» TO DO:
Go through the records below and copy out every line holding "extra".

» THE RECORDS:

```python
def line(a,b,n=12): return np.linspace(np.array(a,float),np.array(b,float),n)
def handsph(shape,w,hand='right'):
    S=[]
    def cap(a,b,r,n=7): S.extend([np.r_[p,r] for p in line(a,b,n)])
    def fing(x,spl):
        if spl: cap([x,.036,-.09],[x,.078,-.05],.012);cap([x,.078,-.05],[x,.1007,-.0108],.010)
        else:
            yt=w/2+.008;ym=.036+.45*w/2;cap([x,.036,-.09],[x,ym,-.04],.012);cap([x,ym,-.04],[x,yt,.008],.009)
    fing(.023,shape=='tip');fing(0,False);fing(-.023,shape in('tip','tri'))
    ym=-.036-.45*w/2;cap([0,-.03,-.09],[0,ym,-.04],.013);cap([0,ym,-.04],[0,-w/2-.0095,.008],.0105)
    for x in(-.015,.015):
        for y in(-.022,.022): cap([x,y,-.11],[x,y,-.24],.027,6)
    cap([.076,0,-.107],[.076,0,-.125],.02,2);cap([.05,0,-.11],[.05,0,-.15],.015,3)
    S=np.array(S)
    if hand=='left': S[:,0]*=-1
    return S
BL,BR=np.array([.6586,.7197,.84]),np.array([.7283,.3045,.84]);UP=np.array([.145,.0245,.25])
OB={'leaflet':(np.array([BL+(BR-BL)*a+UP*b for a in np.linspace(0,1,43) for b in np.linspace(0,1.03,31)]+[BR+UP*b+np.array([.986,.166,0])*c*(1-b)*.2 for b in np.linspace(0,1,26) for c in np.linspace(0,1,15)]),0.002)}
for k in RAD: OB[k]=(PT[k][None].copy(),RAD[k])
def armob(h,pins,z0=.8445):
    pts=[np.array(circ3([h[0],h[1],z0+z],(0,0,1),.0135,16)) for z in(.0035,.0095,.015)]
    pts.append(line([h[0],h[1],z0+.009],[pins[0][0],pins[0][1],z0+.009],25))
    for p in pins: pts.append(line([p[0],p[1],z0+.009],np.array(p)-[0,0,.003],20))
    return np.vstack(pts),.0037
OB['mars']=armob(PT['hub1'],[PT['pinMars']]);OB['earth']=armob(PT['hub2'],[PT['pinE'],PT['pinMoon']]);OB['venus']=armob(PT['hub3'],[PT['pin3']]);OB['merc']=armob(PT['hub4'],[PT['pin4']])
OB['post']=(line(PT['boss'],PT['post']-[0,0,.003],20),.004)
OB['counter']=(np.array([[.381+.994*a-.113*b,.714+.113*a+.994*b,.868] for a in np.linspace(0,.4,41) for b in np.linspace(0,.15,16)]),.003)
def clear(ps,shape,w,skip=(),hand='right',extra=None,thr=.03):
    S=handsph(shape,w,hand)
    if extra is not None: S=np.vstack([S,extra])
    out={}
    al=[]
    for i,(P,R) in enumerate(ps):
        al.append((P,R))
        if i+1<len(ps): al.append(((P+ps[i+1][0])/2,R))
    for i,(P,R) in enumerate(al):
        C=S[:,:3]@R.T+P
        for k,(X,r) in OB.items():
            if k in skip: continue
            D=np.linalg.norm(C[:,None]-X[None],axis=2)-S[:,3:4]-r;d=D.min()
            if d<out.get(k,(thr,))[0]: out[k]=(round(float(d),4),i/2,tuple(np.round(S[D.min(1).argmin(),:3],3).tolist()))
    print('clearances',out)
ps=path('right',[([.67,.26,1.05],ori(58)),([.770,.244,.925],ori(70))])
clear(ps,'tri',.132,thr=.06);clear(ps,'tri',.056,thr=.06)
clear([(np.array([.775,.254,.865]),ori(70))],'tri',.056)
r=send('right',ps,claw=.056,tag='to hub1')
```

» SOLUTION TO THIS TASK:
def clear(ps,shape,w,skip=(),hand='right',extra=None,thr=.03):
    if extra is not None: S=np.vstack([S,extra])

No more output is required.